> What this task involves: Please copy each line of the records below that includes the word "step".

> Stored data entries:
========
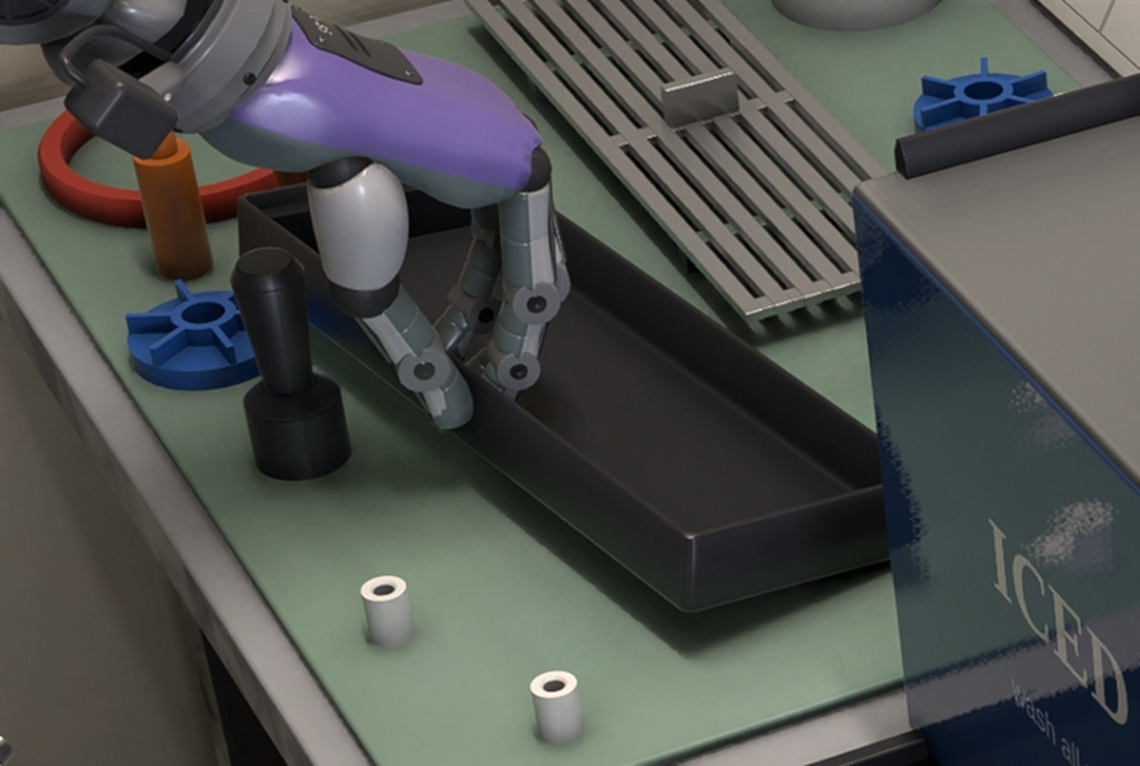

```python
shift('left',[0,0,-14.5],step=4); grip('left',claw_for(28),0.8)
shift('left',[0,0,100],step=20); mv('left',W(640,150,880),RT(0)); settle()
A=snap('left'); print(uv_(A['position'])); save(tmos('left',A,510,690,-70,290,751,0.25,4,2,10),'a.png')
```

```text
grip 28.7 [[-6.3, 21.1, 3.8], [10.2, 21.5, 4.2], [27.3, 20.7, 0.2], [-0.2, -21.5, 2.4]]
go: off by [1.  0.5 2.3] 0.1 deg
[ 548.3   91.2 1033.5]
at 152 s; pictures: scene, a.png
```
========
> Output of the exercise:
shift('left',[0,0,-14.5],step=4); grip('left',claw_for(28),0.8)
shift('left',[0,0,100],step=20); mv('left',W(640,150,880),RT(0)); settle()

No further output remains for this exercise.